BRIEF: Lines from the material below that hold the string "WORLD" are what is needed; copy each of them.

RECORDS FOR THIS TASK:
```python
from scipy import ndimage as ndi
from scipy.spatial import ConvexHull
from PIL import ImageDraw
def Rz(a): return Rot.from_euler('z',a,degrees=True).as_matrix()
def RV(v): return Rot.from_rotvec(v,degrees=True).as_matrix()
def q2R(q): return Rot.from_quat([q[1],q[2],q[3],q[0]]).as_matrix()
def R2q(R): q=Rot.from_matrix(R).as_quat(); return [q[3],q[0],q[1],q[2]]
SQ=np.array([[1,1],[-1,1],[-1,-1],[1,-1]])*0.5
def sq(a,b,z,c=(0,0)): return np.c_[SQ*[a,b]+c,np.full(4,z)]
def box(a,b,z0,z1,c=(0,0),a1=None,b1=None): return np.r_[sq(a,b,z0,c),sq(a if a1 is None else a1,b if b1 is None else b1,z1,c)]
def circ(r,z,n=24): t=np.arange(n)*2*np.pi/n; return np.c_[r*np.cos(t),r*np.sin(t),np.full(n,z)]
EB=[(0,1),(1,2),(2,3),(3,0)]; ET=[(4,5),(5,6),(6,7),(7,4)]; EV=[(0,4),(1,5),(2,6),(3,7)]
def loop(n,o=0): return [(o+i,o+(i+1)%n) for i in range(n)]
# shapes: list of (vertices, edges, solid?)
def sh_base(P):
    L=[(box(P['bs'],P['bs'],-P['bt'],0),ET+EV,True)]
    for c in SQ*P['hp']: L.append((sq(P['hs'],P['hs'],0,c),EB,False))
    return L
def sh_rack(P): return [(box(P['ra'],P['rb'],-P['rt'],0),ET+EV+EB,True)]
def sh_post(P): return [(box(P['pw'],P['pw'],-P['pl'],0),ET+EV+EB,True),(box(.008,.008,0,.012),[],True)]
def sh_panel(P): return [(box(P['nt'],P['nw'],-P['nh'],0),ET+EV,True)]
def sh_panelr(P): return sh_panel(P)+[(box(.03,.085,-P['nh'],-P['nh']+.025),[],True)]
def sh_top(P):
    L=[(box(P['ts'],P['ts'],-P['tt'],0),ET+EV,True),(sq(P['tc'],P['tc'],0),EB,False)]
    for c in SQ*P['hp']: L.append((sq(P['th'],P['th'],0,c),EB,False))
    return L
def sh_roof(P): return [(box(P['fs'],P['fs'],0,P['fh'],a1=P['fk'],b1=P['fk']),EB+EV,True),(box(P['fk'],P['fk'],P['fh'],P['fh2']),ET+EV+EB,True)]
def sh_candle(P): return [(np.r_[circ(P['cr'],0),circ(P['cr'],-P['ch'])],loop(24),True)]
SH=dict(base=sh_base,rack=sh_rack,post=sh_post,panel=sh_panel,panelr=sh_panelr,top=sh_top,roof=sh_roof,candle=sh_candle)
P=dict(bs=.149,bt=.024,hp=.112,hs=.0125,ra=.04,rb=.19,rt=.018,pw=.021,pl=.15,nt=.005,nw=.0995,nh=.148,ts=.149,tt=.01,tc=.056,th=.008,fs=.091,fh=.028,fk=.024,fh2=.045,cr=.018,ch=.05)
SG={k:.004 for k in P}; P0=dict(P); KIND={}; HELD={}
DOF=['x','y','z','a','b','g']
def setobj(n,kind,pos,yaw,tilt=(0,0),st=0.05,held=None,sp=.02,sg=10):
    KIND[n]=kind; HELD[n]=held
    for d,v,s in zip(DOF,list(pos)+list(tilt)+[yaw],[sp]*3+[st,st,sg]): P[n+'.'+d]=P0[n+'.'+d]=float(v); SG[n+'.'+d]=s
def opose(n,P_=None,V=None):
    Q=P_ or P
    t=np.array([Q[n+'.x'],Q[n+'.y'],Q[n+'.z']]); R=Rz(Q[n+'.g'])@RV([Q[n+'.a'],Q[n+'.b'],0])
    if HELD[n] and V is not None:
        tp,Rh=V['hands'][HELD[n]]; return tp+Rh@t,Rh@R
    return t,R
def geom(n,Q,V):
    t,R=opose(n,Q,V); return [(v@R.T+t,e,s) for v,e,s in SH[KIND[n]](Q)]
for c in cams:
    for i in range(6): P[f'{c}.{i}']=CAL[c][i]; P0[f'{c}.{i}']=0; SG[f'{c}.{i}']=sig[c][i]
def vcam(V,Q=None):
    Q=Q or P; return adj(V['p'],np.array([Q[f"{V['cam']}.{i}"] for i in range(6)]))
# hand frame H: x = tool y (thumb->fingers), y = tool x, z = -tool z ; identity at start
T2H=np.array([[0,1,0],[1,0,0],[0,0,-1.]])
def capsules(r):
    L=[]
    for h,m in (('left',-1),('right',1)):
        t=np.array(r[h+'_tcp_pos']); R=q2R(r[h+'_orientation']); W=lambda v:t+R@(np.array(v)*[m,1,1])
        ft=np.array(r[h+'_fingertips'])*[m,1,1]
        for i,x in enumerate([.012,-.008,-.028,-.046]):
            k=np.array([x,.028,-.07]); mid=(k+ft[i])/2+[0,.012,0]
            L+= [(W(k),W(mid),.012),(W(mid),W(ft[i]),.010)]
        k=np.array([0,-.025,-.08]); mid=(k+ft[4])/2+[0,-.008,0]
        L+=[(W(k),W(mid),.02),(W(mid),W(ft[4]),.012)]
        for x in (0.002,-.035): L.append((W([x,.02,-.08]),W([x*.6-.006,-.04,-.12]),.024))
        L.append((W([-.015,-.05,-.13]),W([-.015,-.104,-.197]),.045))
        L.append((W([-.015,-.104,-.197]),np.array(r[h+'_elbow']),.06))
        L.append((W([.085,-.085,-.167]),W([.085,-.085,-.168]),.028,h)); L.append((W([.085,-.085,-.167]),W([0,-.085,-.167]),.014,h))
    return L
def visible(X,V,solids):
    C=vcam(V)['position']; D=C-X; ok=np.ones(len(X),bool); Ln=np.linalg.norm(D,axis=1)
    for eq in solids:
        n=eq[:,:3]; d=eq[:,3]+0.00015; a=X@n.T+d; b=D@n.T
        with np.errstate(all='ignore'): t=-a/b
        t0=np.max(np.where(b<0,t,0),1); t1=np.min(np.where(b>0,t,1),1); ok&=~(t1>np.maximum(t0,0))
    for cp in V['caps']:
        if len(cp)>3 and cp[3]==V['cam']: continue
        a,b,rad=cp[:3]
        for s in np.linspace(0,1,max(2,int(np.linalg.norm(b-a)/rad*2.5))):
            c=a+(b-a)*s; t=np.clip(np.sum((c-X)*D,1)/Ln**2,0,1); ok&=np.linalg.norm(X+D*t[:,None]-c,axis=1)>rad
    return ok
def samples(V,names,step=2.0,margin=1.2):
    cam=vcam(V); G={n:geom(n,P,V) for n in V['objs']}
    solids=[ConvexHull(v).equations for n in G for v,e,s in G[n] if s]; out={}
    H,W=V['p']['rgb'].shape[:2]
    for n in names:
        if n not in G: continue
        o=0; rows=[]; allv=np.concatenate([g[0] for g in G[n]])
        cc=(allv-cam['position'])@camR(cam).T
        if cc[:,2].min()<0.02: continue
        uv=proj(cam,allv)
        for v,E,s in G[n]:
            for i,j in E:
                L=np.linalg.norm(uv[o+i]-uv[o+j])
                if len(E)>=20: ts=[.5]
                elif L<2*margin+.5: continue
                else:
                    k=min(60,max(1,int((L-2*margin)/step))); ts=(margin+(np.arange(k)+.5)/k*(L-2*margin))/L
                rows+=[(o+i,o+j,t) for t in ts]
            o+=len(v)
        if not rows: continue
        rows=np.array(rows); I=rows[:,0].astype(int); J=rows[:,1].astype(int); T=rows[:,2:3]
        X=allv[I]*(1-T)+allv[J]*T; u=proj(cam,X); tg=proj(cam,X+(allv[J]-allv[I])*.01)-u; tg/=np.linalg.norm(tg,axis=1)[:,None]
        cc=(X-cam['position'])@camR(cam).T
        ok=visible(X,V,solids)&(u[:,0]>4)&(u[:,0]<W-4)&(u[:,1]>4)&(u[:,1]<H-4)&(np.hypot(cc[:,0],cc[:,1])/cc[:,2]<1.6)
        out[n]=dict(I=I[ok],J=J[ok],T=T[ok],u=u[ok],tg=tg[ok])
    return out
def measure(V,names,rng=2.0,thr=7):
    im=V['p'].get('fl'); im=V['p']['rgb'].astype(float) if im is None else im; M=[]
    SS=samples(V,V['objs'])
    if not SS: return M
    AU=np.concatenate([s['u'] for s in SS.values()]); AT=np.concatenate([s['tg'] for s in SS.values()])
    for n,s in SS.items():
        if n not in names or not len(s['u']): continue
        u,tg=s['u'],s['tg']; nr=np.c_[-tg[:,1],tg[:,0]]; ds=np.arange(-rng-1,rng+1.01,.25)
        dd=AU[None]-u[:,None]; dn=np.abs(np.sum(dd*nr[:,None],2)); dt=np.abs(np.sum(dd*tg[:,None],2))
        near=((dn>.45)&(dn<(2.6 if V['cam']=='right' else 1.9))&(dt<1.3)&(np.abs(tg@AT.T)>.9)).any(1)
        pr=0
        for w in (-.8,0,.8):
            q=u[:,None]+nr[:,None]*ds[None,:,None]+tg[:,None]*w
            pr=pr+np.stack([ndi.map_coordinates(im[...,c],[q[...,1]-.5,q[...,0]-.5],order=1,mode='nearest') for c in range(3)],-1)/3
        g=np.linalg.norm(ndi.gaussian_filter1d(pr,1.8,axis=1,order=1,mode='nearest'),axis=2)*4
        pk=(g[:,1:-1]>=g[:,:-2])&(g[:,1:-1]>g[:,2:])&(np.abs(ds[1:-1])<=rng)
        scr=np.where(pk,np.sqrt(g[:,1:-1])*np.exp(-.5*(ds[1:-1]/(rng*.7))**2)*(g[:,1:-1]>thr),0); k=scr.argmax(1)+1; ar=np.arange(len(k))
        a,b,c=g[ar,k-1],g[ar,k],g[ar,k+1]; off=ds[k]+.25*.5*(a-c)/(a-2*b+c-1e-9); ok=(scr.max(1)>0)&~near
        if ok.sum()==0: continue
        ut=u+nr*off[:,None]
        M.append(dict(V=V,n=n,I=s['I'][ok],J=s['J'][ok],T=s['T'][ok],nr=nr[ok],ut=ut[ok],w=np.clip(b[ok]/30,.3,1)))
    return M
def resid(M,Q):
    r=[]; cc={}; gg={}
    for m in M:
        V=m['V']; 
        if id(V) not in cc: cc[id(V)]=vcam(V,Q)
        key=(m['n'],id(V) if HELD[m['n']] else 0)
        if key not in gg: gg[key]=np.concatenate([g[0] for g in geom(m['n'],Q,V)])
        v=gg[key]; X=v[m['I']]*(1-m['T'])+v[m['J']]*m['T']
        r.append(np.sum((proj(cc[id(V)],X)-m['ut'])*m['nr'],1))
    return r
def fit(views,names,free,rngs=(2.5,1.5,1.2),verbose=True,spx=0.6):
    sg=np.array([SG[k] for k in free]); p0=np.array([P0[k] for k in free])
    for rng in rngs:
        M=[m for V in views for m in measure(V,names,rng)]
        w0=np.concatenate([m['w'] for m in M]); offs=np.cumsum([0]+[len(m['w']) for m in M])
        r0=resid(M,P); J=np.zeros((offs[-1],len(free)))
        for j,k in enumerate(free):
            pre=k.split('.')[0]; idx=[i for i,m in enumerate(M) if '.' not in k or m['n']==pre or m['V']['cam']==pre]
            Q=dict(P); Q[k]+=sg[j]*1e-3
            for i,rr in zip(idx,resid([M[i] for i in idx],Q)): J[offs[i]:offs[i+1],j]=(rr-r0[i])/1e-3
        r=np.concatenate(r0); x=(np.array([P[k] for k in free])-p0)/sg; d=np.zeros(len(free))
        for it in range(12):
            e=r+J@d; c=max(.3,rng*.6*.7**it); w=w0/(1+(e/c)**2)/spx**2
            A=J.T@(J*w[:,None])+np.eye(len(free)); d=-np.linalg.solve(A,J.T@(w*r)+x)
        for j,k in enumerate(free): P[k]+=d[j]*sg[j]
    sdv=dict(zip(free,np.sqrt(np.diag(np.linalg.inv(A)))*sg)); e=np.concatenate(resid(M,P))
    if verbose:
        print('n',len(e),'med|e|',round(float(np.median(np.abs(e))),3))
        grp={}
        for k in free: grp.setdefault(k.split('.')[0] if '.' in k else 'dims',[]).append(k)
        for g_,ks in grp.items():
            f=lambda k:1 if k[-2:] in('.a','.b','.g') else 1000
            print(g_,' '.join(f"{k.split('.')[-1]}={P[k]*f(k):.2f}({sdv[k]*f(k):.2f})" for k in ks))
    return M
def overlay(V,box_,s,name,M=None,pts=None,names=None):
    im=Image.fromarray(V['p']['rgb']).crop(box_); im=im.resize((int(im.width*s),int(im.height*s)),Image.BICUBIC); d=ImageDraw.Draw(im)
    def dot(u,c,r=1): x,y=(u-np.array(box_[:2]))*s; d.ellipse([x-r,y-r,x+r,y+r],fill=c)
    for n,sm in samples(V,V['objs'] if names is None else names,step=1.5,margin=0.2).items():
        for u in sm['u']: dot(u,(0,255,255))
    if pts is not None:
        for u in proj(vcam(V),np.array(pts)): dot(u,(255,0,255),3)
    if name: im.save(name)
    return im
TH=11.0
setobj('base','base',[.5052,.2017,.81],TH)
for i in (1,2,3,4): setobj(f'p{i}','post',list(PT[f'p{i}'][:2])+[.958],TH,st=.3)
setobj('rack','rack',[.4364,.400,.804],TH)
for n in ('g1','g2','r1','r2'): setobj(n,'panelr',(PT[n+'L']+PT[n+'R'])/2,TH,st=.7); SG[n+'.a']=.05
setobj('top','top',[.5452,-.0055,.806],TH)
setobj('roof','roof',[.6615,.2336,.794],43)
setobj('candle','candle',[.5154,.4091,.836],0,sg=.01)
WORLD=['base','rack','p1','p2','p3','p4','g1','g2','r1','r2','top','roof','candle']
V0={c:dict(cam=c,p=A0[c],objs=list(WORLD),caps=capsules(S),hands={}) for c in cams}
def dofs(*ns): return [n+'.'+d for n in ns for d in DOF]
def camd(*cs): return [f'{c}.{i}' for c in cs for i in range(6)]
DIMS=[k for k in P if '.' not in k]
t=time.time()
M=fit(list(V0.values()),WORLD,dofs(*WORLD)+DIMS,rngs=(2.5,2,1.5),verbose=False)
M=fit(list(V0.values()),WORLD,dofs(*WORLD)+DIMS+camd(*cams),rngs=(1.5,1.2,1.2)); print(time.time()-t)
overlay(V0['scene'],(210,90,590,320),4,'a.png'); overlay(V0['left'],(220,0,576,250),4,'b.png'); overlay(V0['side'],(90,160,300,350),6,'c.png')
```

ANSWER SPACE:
WORLD=['base','rack','p1','p2','p3','p4','g1','g2','r1','r2','top','roof','candle']
V0={c:dict(cam=c,p=A0[c],objs=list(WORLD),caps=capsules(S),hands={}) for c in cams}
M=fit(list(V0.values()),WORLD,dofs(*WORLD)+DIMS,rngs=(2.5,2,1.5),verbose=False)
M=fit(list(V0.values()),WORLD,dofs(*WORLD)+DIMS+camd(*cams),rngs=(1.5,1.2,1.2)); print(time.time()-t)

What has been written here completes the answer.